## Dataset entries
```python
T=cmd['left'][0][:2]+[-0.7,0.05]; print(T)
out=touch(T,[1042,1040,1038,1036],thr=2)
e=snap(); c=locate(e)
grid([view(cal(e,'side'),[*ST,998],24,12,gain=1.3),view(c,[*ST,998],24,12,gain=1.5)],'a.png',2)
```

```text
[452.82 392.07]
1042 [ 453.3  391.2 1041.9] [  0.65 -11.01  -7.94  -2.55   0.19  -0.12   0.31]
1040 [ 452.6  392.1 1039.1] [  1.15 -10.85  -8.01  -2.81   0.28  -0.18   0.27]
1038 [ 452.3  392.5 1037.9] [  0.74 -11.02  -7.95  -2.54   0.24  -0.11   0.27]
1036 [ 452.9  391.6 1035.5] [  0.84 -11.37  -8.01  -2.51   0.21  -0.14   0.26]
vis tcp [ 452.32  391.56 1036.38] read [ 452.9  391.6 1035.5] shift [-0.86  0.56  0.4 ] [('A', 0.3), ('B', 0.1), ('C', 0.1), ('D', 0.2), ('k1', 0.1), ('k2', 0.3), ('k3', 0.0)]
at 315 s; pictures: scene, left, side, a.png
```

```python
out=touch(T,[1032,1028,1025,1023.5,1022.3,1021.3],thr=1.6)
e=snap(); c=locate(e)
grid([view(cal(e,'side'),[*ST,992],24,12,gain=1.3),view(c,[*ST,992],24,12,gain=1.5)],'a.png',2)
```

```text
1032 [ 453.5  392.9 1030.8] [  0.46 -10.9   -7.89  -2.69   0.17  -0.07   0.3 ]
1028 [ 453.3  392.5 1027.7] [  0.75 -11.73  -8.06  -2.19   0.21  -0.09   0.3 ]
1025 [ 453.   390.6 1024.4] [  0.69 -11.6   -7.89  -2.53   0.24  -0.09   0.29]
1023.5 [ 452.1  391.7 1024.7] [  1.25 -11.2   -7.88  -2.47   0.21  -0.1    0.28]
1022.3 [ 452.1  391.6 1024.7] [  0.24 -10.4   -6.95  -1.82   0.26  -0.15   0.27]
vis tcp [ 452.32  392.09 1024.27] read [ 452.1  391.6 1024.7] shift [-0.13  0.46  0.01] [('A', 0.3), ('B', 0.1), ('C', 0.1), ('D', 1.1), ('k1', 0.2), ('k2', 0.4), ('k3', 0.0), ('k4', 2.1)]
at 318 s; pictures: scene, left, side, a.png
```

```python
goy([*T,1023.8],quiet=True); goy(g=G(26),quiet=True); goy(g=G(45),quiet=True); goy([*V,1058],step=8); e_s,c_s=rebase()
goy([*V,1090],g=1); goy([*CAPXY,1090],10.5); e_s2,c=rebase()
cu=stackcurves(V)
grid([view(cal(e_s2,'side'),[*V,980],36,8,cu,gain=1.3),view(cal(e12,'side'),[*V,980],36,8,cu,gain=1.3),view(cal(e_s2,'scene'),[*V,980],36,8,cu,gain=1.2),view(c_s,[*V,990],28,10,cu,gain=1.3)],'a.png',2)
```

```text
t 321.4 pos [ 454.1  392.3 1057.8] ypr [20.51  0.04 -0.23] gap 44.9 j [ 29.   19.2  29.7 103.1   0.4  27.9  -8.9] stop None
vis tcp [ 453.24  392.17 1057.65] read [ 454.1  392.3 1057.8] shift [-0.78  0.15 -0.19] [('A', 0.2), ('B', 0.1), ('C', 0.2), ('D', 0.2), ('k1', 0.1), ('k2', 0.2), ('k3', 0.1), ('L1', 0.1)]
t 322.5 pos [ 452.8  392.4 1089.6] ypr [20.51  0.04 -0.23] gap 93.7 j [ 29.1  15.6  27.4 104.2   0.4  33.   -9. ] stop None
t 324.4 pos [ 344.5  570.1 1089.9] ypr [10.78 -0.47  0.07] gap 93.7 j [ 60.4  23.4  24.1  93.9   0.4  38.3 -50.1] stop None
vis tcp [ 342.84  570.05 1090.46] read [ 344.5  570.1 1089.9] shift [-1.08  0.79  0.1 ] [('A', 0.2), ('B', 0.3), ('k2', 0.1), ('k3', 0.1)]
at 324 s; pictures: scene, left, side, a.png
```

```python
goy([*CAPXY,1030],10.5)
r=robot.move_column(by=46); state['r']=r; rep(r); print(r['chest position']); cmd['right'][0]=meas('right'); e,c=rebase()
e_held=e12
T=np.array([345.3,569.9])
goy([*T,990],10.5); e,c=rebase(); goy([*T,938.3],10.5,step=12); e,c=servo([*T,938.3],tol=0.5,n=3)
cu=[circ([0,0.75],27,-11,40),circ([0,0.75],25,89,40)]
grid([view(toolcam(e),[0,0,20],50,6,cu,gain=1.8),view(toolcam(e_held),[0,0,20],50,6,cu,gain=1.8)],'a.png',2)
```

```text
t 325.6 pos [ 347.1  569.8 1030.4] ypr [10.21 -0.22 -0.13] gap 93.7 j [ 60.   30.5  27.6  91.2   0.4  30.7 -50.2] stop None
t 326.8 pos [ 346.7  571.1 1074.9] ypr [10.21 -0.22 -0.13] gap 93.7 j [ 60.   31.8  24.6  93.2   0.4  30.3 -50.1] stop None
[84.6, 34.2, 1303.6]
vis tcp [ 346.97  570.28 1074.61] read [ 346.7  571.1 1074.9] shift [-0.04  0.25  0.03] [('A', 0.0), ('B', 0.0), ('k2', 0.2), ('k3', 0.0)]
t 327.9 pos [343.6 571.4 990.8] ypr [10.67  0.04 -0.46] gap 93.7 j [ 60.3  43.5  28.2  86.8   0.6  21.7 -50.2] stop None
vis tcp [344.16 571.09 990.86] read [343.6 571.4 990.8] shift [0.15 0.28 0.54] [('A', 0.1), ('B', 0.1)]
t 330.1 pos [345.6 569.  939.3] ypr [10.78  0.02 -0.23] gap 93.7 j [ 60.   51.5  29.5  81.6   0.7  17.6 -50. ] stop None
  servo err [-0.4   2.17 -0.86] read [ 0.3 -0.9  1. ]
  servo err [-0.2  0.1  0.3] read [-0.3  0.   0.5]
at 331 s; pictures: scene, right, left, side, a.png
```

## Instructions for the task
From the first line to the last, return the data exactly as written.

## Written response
```python
T=cmd['left'][0][:2]+[-0.7,0.05]; print(T)
out=touch(T,[1042,1040,1038,1036],thr=2)
e=snap(); c=locate(e)
grid([view(cal(e,'side'),[*ST,998],24,12,gain=1.3),view(c,[*ST,998],24,12,gain=1.5)],'a.png',2)
```

```text
[452.82 392.07]
1042 [ 453.3  391.2 1041.9] [  0.65 -11.01  -7.94  -2.55   0.19  -0.12   0.31]
1040 [ 452.6  392.1 1039.1] [  1.15 -10.85  -8.01  -2.81   0.28  -0.18   0.27]
1038 [ 452.3  392.5 1037.9] [  0.74 -11.02  -7.95  -2.54   0.24  -0.11   0.27]
1036 [ 452.9  391.6 1035.5] [  0.84 -11.37  -8.01  -2.51   0.21  -0.14   0.26]
vis tcp [ 452.32  391.56 1036.38] read [ 452.9  391.6 1035.5] shift [-0.86  0.56  0.4 ] [('A', 0.3), ('B', 0.1), ('C', 0.1), ('D', 0.2), ('k1', 0.1), ('k2', 0.3), ('k3', 0.0)]
at 315 s; pictures: scene, left, side, a.png
```

```python
out=touch(T,[1032,1028,1025,1023.5,1022.3,1021.3],thr=1.6)
e=snap(); c=locate(e)
grid([view(cal(e,'side'),[*ST,992],24,12,gain=1.3),view(c,[*ST,992],24,12,gain=1.5)],'a.png',2)
```

```text
1032 [ 453.5  392.9 1030.8] [  0.46 -10.9   -7.89  -2.69   0.17  -0.07   0.3 ]
1028 [ 453.3  392.5 1027.7] [  0.75 -11.73  -8.06  -2.19   0.21  -0.09   0.3 ]
1025 [ 453.   390.6 1024.4] [  0.69 -11.6   -7.89  -2.53   0.24  -0.09   0.29]
1023.5 [ 452.1  391.7 1024.7] [  1.25 -11.2   -7.88  -2.47   0.21  -0.1    0.28]
1022.3 [ 452.1  391.6 1024.7] [  0.24 -10.4   -6.95  -1.82   0.26  -0.15   0.27]
vis tcp [ 452.32  392.09 1024.27] read [ 452.1  391.6 1024.7] shift [-0.13  0.46  0.01] [('A', 0.3), ('B', 0.1), ('C', 0.1), ('D', 1.1), ('k1', 0.2), ('k2', 0.4), ('k3', 0.0), ('k4', 2.1)]
at 318 s; pictures: scene, left, side, a.png
```

```python
goy([*T,1023.8],quiet=True); goy(g=G(26),quiet=True); goy(g=G(45),quiet=True); goy([*V,1058],step=8); e_s,c_s=rebase()
goy([*V,1090],g=1); goy([*CAPXY,1090],10.5); e_s2,c=rebase()
cu=stackcurves(V)
grid([view(cal(e_s2,'side'),[*V,980],36,8,cu,gain=1.3),view(cal(e12,'side'),[*V,980],36,8,cu,gain=1.3),view(cal(e_s2,'scene'),[*V,980],36,8,cu,gain=1.2),view(c_s,[*V,990],28,10,cu,gain=1.3)],'a.png',2)
```

```text
t 321.4 pos [ 454.1  392.3 1057.8] ypr [20.51  0.04 -0.23] gap 44.9 j [ 29.   19.2  29.7 103.1   0.4  27.9  -8.9] stop None
vis tcp [ 453.24  392.17 1057.65] read [ 454.1  392.3 1057.8] shift [-0.78  0.15 -0.19] [('A', 0.2), ('B', 0.1), ('C', 0.2), ('D', 0.2), ('k1', 0.1), ('k2', 0.2), ('k3', 0.1), ('L1', 0.1)]
t 322.5 pos [ 452.8  392.4 1089.6] ypr [20.51  0.04 -0.23] gap 93.7 j [ 29.1  15.6  27.4 104.2   0.4  33.   -9. ] stop None
t 324.4 pos [ 344.5  570.1 1089.9] ypr [10.78 -0.47  0.07] gap 93.7 j [ 60.4  23.4  24.1  93.9   0.4  38.3 -50.1] stop None
vis tcp [ 342.84  570.05 1090.46] read [ 344.5  570.1 1089.9] shift [-1.08  0.79  0.1 ] [('A', 0.2), ('B', 0.3), ('k2', 0.1), ('k3', 0.1)]
at 324 s; pictures: scene, left, side, a.png
```

```python
goy([*CAPXY,1030],10.5)
r=robot.move_column(by=46); state['r']=r; rep(r); print(r['chest position']); cmd['right'][0]=meas('right'); e,c=rebase()
e_held=e12
T=np.array([345.3,569.9])
goy([*T,990],10.5); e,c=rebase(); goy([*T,938.3],10.5,step=12); e,c=servo([*T,938.3],tol=0.5,n=3)
cu=[circ([0,0.75],27,-11,40),circ([0,0.75],25,89,40)]
grid([view(toolcam(e),[0,0,20],50,6,cu,gain=1.8),view(toolcam(e_held),[0,0,20],50,6,cu,gain=1.8)],'a.png',2)
```

```text
t 325.6 pos [ 347.1  569.8 1030.4] ypr [10.21 -0.22 -0.13] gap 93.7 j [ 60.   30.5  27.6  91.2   0.4  30.7 -50.2] stop None
t 326.8 pos [ 346.7  571.1 1074.9] ypr [10.21 -0.22 -0.13] gap 93.7 j [ 60.   31.8  24.6  93.2   0.4  30.3 -50.1] stop None
[84.6, 34.2, 1303.6]
vis tcp [ 346.97  570.28 1074.61] read [ 346.7  571.1 1074.9] shift [-0.04  0.25  0.03] [('A', 0.0), ('B', 0.0), ('k2', 0.2), ('k3', 0.0)]
t 327.9 pos [343.6 571.4 990.8] ypr [10.67  0.04 -0.46] gap 93.7 j [ 60.3  43.5  28.2  86.8   0.6  21.7 -50.2] stop None
vis tcp [344.16 571.09 990.86] read [343.6 571.4 990.8] shift [0.15 0.28 0.54] [('A', 0.1), ('B', 0.1)]
t 330.1 pos [345.6 569.  939.3] ypr [10.78  0.02 -0.23] gap 93.7 j [ 60.   51.5  29.5  81.6   0.7  17.6 -50. ] stop None
  servo err [-0.4   2.17 -0.86] read [ 0.3 -0.9  1. ]
  servo err [-0.2  0.1  0.3] read [-0.3  0.   0.5]
at 331 s; pictures: scene, right, left, side, a.png
```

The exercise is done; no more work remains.